Rand Paul. The very name reeks of evil and/or right wing nuttery. Rand Paul strikes me as the slower-witted, less-principled son of Ron Paul, and I’m going to go ahead and say that’s because he is. But this happened. The Kentucky Republican (seriously, a Republican from Kentucky is being reasonable?) mounted a rare talking filibuster against the nomination of John Brennan, President Obama’s nominee for CIA director.

I really hated myself because of it, but damned if the guy wasn’t actually making a bit of sense. The fundamental question being asked by Paul and others (including Oregon Democrat Ron Wyden) was this:

“When I asked the president, can you kill an American on American soil, it should have been an easy answer. It’s an easy question. It should have been a resounding, an unequivocal, ‘No.’ ”

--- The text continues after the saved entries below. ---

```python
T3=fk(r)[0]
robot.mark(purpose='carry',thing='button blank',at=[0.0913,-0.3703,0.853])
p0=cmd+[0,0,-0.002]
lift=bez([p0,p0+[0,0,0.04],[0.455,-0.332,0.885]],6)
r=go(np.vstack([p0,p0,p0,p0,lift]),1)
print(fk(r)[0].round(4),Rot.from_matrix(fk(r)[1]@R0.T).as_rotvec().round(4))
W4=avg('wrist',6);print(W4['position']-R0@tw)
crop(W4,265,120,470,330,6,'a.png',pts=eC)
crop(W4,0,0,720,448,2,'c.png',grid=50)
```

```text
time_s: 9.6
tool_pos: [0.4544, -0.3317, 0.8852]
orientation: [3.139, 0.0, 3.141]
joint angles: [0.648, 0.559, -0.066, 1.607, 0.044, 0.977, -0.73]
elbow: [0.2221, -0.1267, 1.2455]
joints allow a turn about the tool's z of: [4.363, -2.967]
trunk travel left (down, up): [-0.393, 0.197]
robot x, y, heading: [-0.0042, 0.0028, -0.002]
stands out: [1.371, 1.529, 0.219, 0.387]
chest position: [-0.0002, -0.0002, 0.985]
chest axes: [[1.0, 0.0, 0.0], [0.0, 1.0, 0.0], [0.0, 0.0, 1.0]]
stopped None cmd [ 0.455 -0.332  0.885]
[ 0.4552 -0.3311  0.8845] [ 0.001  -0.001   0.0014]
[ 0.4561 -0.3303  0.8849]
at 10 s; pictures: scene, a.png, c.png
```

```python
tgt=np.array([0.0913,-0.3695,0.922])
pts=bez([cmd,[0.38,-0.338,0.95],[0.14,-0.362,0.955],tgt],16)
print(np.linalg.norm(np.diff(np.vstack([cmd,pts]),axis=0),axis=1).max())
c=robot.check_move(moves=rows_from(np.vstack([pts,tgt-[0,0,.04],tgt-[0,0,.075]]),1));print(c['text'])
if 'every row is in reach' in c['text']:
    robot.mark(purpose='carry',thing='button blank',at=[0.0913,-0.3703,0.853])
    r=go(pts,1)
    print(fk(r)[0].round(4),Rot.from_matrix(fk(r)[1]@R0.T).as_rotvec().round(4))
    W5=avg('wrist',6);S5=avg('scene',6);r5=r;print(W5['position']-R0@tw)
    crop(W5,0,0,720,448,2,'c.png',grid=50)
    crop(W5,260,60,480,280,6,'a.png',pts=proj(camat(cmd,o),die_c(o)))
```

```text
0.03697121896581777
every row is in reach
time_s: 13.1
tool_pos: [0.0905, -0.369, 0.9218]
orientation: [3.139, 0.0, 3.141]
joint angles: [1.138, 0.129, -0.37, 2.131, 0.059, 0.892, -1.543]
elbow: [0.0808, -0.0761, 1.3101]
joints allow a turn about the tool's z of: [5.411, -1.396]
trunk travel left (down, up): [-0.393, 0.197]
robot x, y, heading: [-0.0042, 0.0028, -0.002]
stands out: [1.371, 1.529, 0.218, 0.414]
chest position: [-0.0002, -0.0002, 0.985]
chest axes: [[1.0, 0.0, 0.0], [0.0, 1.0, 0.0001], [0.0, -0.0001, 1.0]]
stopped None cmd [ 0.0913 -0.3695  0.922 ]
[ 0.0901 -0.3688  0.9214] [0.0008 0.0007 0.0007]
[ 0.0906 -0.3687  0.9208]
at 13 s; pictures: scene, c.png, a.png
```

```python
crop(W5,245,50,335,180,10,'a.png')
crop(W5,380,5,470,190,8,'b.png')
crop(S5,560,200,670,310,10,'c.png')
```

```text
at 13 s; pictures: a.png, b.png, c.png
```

Umm, yeah… it should have been. I… agree completely… with Rand Paul… fuck.

He asked the question for nearly 13 hours, and fair enough, because it should be asked. Today Attorney General Eric Holder released this:

“It has come to my attention that you have now asked an additional question: ‘Does the President have the authority to use a weaponized drone to kill an American citizen not engaged in combat on American soil?’ The answer to that question is no.”

[Image here]

Oh, snap.

Now, I personally think a better use of drones might be to catch poachers, but Holder definitely gets the snap here. 7 words. Clear, concise, point proven. Any further presses of the issue will require a sincere demonstration of commitment to civil liberties.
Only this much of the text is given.